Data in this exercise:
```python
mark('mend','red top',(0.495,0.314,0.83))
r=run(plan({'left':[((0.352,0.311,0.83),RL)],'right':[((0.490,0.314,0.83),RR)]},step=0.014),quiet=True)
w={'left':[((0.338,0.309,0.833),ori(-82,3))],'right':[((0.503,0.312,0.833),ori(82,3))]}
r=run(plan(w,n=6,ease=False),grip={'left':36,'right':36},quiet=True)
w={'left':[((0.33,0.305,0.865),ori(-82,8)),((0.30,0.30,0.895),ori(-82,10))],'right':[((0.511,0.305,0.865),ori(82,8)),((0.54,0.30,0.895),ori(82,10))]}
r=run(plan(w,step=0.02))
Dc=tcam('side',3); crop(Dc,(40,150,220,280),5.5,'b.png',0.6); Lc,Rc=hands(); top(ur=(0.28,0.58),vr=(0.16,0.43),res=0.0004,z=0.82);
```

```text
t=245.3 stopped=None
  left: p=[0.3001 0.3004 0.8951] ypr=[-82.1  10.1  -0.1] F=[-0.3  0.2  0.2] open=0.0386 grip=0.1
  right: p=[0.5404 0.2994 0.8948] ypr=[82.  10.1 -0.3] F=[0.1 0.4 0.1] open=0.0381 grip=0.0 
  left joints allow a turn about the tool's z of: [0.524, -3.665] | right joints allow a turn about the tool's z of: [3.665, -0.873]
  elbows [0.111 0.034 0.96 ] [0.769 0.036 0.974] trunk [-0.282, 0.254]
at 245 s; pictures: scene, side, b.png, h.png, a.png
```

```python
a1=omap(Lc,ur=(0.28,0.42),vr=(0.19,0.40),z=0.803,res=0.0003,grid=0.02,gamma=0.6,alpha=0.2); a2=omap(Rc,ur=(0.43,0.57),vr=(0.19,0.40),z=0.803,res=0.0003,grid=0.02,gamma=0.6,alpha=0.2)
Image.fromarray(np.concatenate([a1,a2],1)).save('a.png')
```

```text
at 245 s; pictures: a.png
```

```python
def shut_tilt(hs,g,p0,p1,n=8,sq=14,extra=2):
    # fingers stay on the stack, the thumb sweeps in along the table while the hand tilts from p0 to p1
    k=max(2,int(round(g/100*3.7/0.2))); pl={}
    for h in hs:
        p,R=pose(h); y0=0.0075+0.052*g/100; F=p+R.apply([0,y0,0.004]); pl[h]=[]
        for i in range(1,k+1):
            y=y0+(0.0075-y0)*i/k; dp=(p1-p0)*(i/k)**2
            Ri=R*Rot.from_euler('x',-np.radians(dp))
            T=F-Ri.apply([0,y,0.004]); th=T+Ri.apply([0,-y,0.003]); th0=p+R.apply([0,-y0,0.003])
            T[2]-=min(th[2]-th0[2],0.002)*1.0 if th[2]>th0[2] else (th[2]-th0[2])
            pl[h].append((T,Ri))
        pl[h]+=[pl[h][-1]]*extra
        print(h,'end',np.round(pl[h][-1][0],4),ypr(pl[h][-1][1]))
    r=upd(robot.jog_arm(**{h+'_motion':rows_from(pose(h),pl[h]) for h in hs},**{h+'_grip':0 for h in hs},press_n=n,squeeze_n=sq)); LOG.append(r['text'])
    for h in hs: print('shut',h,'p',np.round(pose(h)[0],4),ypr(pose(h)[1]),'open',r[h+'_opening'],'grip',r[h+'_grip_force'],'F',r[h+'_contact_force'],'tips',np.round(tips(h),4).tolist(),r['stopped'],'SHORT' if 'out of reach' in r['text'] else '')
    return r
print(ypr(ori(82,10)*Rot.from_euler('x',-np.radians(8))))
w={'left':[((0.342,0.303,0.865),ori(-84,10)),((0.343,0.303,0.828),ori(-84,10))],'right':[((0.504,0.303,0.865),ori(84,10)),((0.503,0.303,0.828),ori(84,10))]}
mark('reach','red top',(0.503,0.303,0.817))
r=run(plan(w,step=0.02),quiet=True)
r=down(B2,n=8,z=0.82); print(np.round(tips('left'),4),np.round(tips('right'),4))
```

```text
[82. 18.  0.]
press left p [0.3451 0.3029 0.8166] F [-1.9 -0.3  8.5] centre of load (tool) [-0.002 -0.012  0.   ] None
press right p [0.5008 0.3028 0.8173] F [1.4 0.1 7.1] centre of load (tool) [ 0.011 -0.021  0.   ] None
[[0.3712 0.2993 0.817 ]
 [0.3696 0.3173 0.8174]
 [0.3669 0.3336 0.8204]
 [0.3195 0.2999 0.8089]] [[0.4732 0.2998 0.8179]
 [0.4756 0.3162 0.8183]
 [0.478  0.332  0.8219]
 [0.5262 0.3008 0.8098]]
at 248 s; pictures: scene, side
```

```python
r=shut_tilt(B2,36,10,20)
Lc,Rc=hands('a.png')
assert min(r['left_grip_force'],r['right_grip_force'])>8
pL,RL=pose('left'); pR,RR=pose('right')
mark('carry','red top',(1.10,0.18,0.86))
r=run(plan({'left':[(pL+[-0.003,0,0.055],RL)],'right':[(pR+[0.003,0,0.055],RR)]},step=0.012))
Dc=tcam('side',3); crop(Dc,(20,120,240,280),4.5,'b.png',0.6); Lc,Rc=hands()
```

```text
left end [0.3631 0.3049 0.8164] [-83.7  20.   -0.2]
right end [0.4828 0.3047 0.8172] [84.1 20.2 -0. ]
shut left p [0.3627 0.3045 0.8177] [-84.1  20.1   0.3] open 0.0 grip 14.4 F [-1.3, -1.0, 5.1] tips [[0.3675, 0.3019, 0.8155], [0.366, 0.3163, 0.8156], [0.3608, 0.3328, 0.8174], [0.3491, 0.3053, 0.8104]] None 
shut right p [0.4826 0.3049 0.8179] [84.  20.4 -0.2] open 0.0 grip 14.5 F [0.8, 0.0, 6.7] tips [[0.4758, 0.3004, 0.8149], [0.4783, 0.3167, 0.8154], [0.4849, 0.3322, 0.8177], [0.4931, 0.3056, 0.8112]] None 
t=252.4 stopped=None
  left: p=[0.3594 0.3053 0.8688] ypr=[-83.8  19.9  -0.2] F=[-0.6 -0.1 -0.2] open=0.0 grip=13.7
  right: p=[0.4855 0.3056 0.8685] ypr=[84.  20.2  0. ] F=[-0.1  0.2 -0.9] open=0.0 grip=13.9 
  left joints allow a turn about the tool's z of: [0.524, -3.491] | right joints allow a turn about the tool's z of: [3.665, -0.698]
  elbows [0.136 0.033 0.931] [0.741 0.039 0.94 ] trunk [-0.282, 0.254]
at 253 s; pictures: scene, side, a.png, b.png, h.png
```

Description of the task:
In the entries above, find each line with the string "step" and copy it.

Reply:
r=run(plan({'left':[((0.352,0.311,0.83),RL)],'right':[((0.490,0.314,0.83),RR)]},step=0.014),quiet=True)
r=run(plan(w,step=0.02))
r=run(plan(w,step=0.02),quiet=True)
r=run(plan({'left':[(pL+[-0.003,0,0.055],RL)],'right':[(pR+[0.003,0,0.055],RR)]},step=0.012))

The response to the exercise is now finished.